Years and years and years and, finally, peace.
“I’m- It hurts that you had to suffer it. It hurts me to know that it hurt you but, Bachira, it doesn’t matter, this doesn’t change who you are. It’s not disgusting, it’s not ugly, it’s a part of you and I-” Isagi stops, and takes a deep breath.
It strikes Meguru that he’s being brave too.
“I really like you, Bachira, and I like all the parts of you. Including this one. I don’t need some stupid mark to tell me that you make me happy. You’ve always been there for me, inspiring me to keep going, to be better, to surpass all my limits. Bachira you’re like- You’re like a star, I think. You burn and you’re so bright and fierce, it makes my heart race. You make me feel so many things, and I want you. Really, really, really want you. I don’t need anything or anyone to tell me that I’ve never felt like this before. Fuck soulmates, fuck marks, fuck the world. I want you, like you, love you, and I get to decide that.”
Isagi’s face is bright red but he’s still got his hand on Meguru’s cheek and his eyes are burning like infernos and-
He loves him, and he’s loved back. Maybe that’s all he ever needed.
Isagi is right, he doesn’t need the universe to tell him that he’s never going to want, desire, love anyone as much as he wants Isagi.

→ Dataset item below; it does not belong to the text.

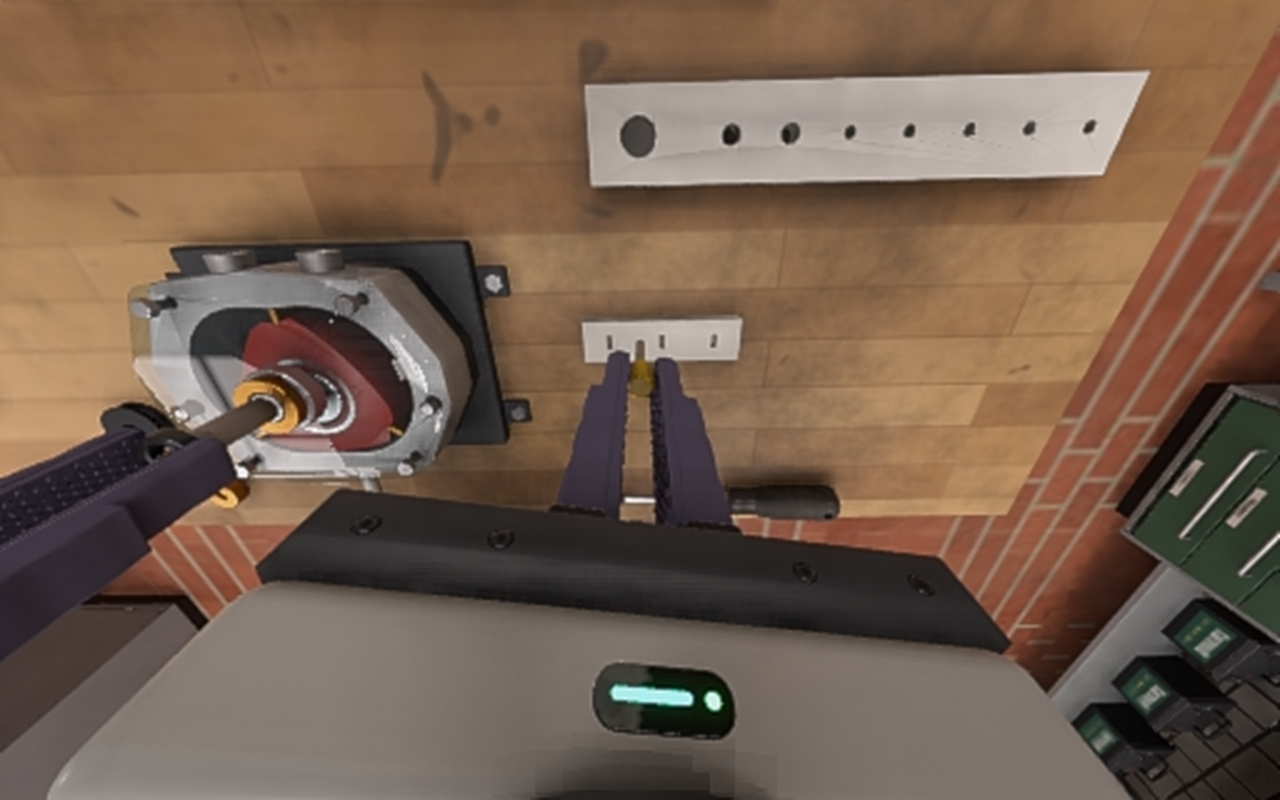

Distantly, he registers that his cheeks are wet with tears but he ignores it in favour of kissing Isagi. Kissing him again and again and again.
He can’t say anything right now, he feels too much for words and he knows that Isagi knows. So for the moment he just holds Isagi close and soaks in the giggling, the tears, the warmth.
Meguru has spent a lifetime distrusting love, distrusting others but now in this moment, holding his favourite person in the world, he realises that fate, destiny does exist. And the only person in control of it is him.
Handmade love, the love you choose, the love you trust, the love you willing take that risk for, is stronger than any scar or pain, and for the first time in his life, Meguru feels like he owns himself, every part of himself.
Love is not an instruction, love is a choice and in this moment, Meguru makes his.